People will pay more for an iPhone, or any product, if it is owned by someone the consumer has 'positive' envy of, such as a friend or celebrity they like, according to a new study in the Journal of Consumer Research.

But it works the other way also; those with 'malicious' envy or contempt of someone who has a product would instead buy, for example, a BlackBerry instead of an iPhone.  The researchers say their discoveries about the motivations that result from different kinds of envy could be key to understanding marketing in the future.

"Note that two types of envy exist: benign and malicious envy," say authors Niels van de Ven, Marcel Zeelenberg, and Rik Pieters of Tilburg University. "Benign envy exists if the advantage of the other person is deserved, and motivates people to attain a coveted good or position for themselves.
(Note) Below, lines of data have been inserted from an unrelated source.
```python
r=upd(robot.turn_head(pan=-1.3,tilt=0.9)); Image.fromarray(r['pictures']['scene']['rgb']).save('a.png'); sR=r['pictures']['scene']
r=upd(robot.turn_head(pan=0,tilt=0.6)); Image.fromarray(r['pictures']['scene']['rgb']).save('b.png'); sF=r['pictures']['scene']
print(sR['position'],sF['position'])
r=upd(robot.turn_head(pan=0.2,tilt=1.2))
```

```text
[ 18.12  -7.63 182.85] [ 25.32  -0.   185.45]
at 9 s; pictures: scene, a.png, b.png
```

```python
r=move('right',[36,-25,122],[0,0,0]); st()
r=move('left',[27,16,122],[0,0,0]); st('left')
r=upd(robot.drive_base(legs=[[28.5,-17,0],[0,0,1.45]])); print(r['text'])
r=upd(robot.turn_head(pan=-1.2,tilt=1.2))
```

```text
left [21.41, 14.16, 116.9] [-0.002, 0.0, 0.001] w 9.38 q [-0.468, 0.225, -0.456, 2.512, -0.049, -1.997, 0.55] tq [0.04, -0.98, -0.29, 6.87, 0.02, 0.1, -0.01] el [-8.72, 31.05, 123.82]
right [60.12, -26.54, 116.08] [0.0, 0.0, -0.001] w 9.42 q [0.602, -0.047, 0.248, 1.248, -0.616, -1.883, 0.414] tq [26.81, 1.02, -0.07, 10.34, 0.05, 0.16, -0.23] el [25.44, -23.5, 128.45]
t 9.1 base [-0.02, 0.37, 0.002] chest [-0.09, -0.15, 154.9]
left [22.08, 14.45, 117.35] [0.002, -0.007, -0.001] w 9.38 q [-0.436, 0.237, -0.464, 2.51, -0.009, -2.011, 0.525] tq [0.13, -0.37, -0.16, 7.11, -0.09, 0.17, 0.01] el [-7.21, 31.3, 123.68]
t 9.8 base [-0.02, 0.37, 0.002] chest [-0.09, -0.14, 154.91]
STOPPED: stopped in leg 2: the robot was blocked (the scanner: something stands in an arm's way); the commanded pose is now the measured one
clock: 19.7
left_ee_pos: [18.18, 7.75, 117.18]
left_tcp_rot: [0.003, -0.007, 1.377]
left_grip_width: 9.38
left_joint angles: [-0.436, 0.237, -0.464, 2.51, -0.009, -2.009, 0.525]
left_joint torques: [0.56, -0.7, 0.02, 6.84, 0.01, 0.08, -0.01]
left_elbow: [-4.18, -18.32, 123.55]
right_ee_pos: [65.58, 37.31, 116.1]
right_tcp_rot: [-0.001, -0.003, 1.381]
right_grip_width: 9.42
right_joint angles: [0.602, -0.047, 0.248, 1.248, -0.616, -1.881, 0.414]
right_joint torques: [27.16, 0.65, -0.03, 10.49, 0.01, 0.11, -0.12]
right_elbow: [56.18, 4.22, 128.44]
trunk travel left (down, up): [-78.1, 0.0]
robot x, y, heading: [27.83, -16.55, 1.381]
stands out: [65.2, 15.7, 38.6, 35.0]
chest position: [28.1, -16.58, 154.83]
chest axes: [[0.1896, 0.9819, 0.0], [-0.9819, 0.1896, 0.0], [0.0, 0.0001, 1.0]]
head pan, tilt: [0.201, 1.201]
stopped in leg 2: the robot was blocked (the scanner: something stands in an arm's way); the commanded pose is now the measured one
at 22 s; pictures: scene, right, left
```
This more motivating type of envy makes people pay an envy premium for the products that elicited their envy."

On the other hand, malicious envy occurs if the other person is thought to be undeserving; it evokes a desire to "pull down" the other person.

In a series of experiments, the authors compared benign envy with its malicious cousin and found that only benignly envious people were willing to pay more for products that they coveted. 

In the experiments (not just iPhones but also things like
potential internships), the participants were asked to imagine feeling jealousy and admiration for the fellow student (Benign Envy condition), to imagine feeling jealous and begrudging (the Malicious Envy condition), or just to imagine that they really liked the product (Control condition).

Maliciously envious people were more likely to but related but different products in order to be less like the other person - so malicious envy of a person with a Blackberry made an iPhone purchase more likely and vice-versa.
 
How much more?  "Our studies showed that people who had been made envious of someone who owned an iPhone were willing to pay 80 Euros more on average," the authors write.

However, companies should be cautious to not evoke the more negative form of envy that drives people away from products. "Advertisers should make sure that the celebrities they want to use in their ads actually deserve their status," the authors write. "If they do not, these celebrities might actually trigger malicious envy and the sales of products from a competitor could even go up."


So Stephen Hawking endorsing a phone might work at Science 2.0 but Kim Kardashian would likely not.  Good to know.